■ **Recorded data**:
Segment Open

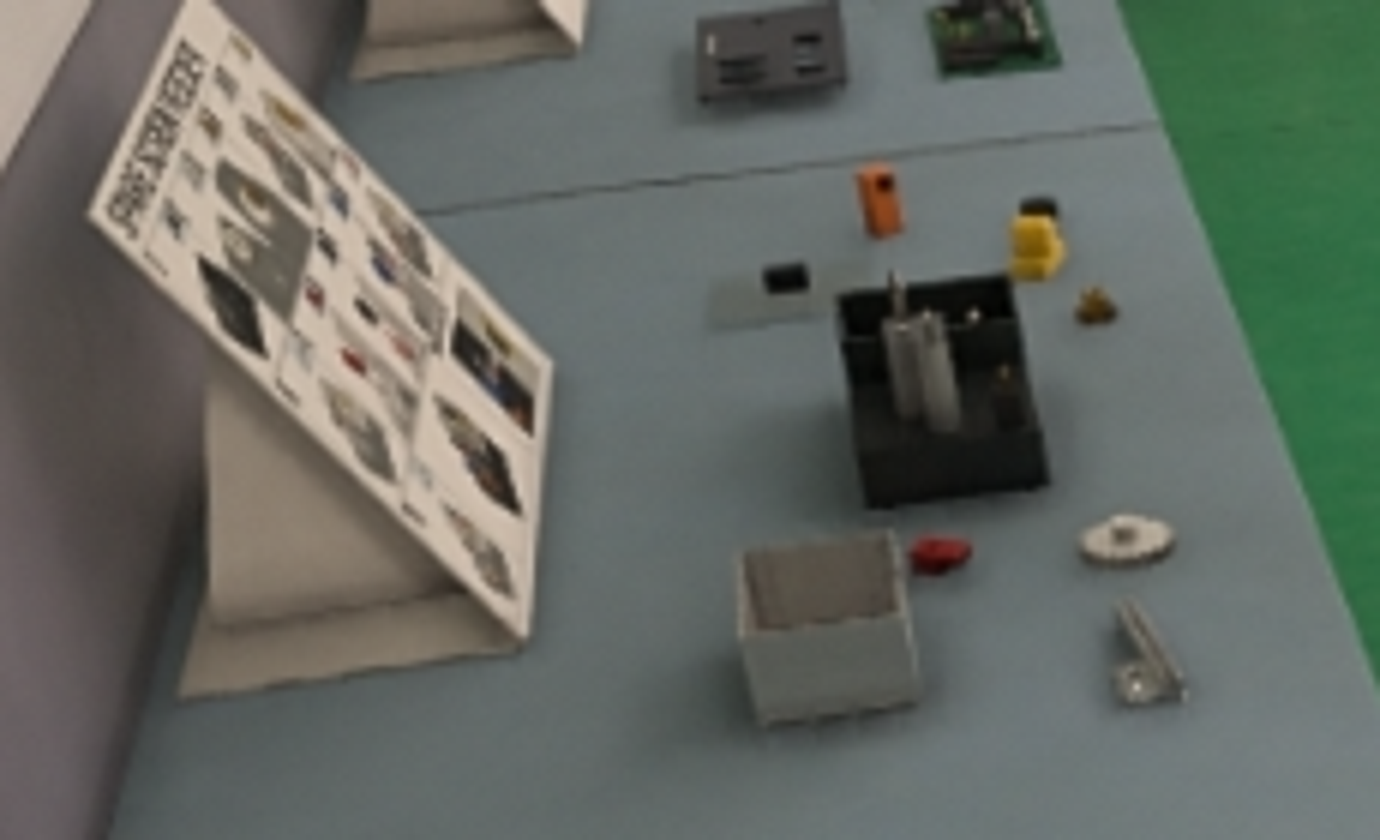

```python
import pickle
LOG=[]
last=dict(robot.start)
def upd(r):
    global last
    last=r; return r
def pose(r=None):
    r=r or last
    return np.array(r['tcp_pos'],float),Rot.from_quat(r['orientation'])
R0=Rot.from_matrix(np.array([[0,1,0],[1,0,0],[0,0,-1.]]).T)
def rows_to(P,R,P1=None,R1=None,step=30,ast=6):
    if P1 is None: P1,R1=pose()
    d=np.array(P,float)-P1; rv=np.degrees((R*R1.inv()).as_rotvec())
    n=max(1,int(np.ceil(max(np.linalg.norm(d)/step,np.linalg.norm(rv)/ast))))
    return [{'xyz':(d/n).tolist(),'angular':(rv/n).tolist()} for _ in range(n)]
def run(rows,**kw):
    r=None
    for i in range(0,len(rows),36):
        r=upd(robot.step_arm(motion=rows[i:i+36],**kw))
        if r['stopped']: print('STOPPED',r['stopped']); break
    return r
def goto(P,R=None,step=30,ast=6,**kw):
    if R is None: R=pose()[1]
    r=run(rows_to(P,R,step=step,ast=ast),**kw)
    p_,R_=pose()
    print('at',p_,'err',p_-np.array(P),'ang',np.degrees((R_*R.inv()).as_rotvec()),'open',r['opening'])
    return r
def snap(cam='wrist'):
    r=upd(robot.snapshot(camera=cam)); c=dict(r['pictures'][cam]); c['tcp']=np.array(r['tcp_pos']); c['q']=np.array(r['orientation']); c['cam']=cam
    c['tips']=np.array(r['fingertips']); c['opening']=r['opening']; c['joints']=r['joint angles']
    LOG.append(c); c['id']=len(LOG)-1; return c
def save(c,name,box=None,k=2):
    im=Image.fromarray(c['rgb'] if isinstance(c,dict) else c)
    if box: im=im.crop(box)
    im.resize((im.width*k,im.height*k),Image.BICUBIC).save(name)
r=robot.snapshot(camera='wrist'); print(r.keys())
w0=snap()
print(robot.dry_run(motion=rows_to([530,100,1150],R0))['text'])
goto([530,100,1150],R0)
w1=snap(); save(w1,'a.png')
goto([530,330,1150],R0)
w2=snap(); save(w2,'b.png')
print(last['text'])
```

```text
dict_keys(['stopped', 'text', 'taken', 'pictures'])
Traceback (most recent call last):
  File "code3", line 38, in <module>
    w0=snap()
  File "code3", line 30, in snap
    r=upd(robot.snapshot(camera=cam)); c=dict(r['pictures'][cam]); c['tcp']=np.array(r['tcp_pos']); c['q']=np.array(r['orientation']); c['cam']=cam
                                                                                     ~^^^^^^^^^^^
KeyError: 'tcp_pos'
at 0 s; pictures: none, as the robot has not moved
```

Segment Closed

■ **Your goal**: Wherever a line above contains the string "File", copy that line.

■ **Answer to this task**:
  File "code3", line 38, in <module>
  File "code3", line 30, in snap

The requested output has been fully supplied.